No meu modesto entendimento há aí ofensa aos artigos 6º e 7º do Estatuto da Ordem, pois não há hierarquia entre os advogados, magistrados e membros do Ministério Público, devendo ser todos tratados com igual dignidade. Há também ofensa ao art. 7º, inciso VI, da Lei nº 8.906, de 1994, segundo a qual o advogado pode ingressar livremente em qualquer local onde funcione repartição judicial ou outro serviço público onde deva praticar ou colher prova ou informação útil ao exercício de sua profissão, dentro do expediente ou fora dele.
Esta prática tem tomado conta dos locais “públicos” e de forma indiscriminada, acarretando enormes prejuízos à regulamentação de trânsito, pois a “privatização” da via pública, em vez de garantir o direito de todos, privilegia alguns poucos, evidenciando a postura histórica de “favorecimento aos amigos do rei”, o que nos obriga a análise da questão principal aqui levantada: Como determinar os casos de regulamentação de estacionamento na via pública? Constantemente os colegas advogados tem seus carros multados e as vezes até apreendidos, já que os únicos locais que restam são todos precários, sujeitos às multas por mal estacionamento.

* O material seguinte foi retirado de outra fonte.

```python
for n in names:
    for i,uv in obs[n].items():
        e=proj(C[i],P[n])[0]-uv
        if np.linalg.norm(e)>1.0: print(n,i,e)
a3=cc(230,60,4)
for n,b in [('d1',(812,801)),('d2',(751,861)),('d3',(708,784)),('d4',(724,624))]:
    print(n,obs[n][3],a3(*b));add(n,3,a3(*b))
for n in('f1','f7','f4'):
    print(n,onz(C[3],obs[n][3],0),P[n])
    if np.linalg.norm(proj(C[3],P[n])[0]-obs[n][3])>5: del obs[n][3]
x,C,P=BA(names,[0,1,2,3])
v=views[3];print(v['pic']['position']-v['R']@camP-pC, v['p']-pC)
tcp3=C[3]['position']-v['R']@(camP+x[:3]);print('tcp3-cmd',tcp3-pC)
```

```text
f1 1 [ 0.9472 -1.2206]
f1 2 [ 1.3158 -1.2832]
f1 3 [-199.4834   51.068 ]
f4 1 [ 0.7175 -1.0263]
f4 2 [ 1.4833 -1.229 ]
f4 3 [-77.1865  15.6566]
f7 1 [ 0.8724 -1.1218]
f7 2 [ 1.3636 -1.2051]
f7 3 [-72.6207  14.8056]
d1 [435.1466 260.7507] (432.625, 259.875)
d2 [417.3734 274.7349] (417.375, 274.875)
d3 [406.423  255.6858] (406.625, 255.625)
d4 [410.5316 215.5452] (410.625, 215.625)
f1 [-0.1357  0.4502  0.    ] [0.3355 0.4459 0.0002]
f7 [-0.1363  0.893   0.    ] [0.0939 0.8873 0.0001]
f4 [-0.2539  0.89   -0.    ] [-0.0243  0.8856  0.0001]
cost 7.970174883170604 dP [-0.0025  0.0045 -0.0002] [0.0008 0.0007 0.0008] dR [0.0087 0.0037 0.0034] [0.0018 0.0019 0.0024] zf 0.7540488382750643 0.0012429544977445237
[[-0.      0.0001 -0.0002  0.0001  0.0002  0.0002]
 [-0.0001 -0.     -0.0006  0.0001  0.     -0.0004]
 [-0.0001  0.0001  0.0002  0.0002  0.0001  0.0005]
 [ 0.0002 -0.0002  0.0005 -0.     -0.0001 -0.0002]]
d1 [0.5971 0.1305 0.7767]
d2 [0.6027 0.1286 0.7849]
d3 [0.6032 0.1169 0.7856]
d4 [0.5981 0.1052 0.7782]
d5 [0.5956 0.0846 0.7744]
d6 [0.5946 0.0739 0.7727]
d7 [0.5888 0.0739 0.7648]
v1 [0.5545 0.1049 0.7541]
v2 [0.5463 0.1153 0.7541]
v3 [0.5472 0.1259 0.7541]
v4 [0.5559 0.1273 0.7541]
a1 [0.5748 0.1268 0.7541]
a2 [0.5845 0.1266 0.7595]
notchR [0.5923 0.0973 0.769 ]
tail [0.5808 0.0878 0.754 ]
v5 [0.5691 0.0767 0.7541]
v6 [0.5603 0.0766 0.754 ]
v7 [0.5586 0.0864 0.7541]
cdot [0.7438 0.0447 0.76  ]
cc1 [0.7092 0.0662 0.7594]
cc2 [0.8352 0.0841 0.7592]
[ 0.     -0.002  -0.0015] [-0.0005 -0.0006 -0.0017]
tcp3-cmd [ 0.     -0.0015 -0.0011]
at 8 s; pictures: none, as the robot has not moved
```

O Tribunal de Justiça do Estado de São Paulo reviu sua posição e tem declarado, ultimamente, a inconstitucionalidade de leis municipais que desatendam a orientação suprema. Por isso mesmo, o Ministério Público do Estado de São Paulo tem ingressado reiteradamente com ações civis públicas postulando: a) a anulação da lei municipal, por ter, indevidamente, privatizado bens públicos de uso comum, impedindo o acesso do povo a eles; b) a anulação de eventual termo de outorga de concessão administrativa desses bens públicos em favor das respectivas associações de moradores: c) a responsabilização, por improbidade administrativa, dos elaboradores de tais diplomas legais (V. REsp 947596/SP, Min.Eliana Calmon, em 25.08.2009).
Eu particularmente acredito que em muitos os casos a medida é ilegal e imoral, pois o órgão está privatizando o espaço que não lhe pertence. “O órgão privatiza espaço que não lhe pertence, pois as ruas no entorno do prédio são de uso comum do cidadão e não espaço particular deste poder, seja ele executivo, legislativo ou o judiciário. E, a mim me passa a impressão de uso abusivo de autoridade, o que é inadmissível. Estamos diante de dois pesos e duas medidas.
O assunto comporta, naturalmente, uma análise mais acurada, mas o que se pretende é abrir espaço para discussão do tema. Não tenho a intenção de atacar esta ou aquela regulamentação de estacionamento, mas à vista dos exemplos citados, penso que deve a autoridade de trânsito utilizar como parâmetro primordial para a criação de vagas privativas de estacionamento o INTERESSE PÚBLICO que respeite o cidadão.